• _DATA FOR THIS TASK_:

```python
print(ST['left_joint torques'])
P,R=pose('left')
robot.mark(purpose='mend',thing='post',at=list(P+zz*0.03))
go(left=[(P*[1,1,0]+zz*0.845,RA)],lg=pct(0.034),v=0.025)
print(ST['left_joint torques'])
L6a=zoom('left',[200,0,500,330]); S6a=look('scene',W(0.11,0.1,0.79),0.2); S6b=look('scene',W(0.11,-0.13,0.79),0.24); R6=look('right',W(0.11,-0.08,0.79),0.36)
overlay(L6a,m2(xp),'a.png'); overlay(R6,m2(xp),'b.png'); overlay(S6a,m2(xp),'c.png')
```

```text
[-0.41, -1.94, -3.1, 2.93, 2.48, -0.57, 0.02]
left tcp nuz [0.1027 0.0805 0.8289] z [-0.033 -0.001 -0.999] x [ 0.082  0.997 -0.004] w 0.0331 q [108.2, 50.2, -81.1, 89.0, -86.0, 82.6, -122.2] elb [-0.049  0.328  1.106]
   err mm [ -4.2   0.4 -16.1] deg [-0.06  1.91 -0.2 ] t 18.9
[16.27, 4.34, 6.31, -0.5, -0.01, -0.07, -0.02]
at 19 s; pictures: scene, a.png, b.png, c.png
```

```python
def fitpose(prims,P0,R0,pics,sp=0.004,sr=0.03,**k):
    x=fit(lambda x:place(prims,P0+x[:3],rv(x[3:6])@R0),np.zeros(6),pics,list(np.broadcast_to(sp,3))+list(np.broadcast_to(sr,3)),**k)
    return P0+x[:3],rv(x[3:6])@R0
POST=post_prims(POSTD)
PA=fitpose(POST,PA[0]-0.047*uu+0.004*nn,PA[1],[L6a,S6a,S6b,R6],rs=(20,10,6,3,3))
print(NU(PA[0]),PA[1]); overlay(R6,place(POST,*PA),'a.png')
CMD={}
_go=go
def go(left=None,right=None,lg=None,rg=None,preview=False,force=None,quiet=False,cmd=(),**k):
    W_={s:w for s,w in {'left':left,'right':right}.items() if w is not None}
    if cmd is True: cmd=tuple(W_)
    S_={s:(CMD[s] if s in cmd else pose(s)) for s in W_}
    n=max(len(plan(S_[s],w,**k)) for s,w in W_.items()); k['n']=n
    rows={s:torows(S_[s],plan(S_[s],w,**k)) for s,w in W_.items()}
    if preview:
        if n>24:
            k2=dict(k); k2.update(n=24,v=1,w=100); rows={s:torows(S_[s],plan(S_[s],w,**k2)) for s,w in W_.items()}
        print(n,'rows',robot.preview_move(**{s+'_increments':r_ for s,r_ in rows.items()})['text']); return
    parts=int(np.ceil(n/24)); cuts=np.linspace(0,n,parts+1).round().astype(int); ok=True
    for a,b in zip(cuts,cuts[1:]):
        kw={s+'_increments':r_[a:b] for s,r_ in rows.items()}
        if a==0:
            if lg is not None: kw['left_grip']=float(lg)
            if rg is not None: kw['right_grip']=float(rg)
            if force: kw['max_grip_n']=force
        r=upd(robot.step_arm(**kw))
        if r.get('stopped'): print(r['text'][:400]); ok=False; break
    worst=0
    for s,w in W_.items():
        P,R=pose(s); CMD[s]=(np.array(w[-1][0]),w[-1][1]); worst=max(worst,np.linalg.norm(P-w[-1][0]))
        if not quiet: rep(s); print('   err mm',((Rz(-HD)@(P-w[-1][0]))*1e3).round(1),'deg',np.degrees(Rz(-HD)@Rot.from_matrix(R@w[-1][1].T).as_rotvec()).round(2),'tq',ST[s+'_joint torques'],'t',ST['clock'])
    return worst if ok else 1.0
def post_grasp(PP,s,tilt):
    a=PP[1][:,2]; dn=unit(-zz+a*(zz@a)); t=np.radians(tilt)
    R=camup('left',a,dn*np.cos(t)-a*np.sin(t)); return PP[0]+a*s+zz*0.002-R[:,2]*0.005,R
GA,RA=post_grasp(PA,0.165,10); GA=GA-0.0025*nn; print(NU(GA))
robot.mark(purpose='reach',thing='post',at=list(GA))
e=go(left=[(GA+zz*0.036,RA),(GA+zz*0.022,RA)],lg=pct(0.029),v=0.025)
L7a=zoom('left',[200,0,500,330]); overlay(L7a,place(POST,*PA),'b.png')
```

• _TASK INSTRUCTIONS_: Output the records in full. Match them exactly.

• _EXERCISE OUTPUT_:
```python
print(ST['left_joint torques'])
P,R=pose('left')
robot.mark(purpose='mend',thing='post',at=list(P+zz*0.03))
go(left=[(P*[1,1,0]+zz*0.845,RA)],lg=pct(0.034),v=0.025)
print(ST['left_joint torques'])
L6a=zoom('left',[200,0,500,330]); S6a=look('scene',W(0.11,0.1,0.79),0.2); S6b=look('scene',W(0.11,-0.13,0.79),0.24); R6=look('right',W(0.11,-0.08,0.79),0.36)
overlay(L6a,m2(xp),'a.png'); overlay(R6,m2(xp),'b.png'); overlay(S6a,m2(xp),'c.png')
```

```text
[-0.41, -1.94, -3.1, 2.93, 2.48, -0.57, 0.02]
left tcp nuz [0.1027 0.0805 0.8289] z [-0.033 -0.001 -0.999] x [ 0.082  0.997 -0.004] w 0.0331 q [108.2, 50.2, -81.1, 89.0, -86.0, 82.6, -122.2] elb [-0.049  0.328  1.106]
   err mm [ -4.2   0.4 -16.1] deg [-0.06  1.91 -0.2 ] t 18.9
[16.27, 4.34, 6.31, -0.5, -0.01, -0.07, -0.02]
at 19 s; pictures: scene, a.png, b.png, c.png
```

```python
def fitpose(prims,P0,R0,pics,sp=0.004,sr=0.03,**k):
    x=fit(lambda x:place(prims,P0+x[:3],rv(x[3:6])@R0),np.zeros(6),pics,list(np.broadcast_to(sp,3))+list(np.broadcast_to(sr,3)),**k)
    return P0+x[:3],rv(x[3:6])@R0
POST=post_prims(POSTD)
PA=fitpose(POST,PA[0]-0.047*uu+0.004*nn,PA[1],[L6a,S6a,S6b,R6],rs=(20,10,6,3,3))
print(NU(PA[0]),PA[1]); overlay(R6,place(POST,*PA),'a.png')
CMD={}
_go=go
def go(left=None,right=None,lg=None,rg=None,preview=False,force=None,quiet=False,cmd=(),**k):
    W_={s:w for s,w in {'left':left,'right':right}.items() if w is not None}
    if cmd is True: cmd=tuple(W_)
    S_={s:(CMD[s] if s in cmd else pose(s)) for s in W_}
    n=max(len(plan(S_[s],w,**k)) for s,w in W_.items()); k['n']=n
    rows={s:torows(S_[s],plan(S_[s],w,**k)) for s,w in W_.items()}
    if preview:
        if n>24:
            k2=dict(k); k2.update(n=24,v=1,w=100); rows={s:torows(S_[s],plan(S_[s],w,**k2)) for s,w in W_.items()}
        print(n,'rows',robot.preview_move(**{s+'_increments':r_ for s,r_ in rows.items()})['text']); return
    parts=int(np.ceil(n/24)); cuts=np.linspace(0,n,parts+1).round().astype(int); ok=True
    for a,b in zip(cuts,cuts[1:]):
        kw={s+'_increments':r_[a:b] for s,r_ in rows.items()}
        if a==0:
            if lg is not None: kw['left_grip']=float(lg)
            if rg is not None: kw['right_grip']=float(rg)
            if force: kw['max_grip_n']=force
        r=upd(robot.step_arm(**kw))
        if r.get('stopped'): print(r['text'][:400]); ok=False; break
    worst=0
    for s,w in W_.items():
        P,R=pose(s); CMD[s]=(np.array(w[-1][0]),w[-1][1]); worst=max(worst,np.linalg.norm(P-w[-1][0]))
        if not quiet: rep(s); print('   err mm',((Rz(-HD)@(P-w[-1][0]))*1e3).round(1),'deg',np.degrees(Rz(-HD)@Rot.from_matrix(R@w[-1][1].T).as_rotvec()).round(2),'tq',ST[s+'_joint torques'],'t',ST['clock'])
    return worst if ok else 1.0
def post_grasp(PP,s,tilt):
    a=PP[1][:,2]; dn=unit(-zz+a*(zz@a)); t=np.radians(tilt)
    R=camup('left',a,dn*np.cos(t)-a*np.sin(t)); return PP[0]+a*s+zz*0.002-R[:,2]*0.005,R
GA,RA=post_grasp(PA,0.165,10); GA=GA-0.0025*nn; print(NU(GA))
robot.mark(purpose='reach',thing='post',at=list(GA))
e=go(left=[(GA+zz*0.036,RA),(GA+zz*0.022,RA)],lg=pct(0.029),v=0.025)
L7a=zoom('left',[200,0,500,330]); overlay(L7a,place(POST,*PA),'b.png')
```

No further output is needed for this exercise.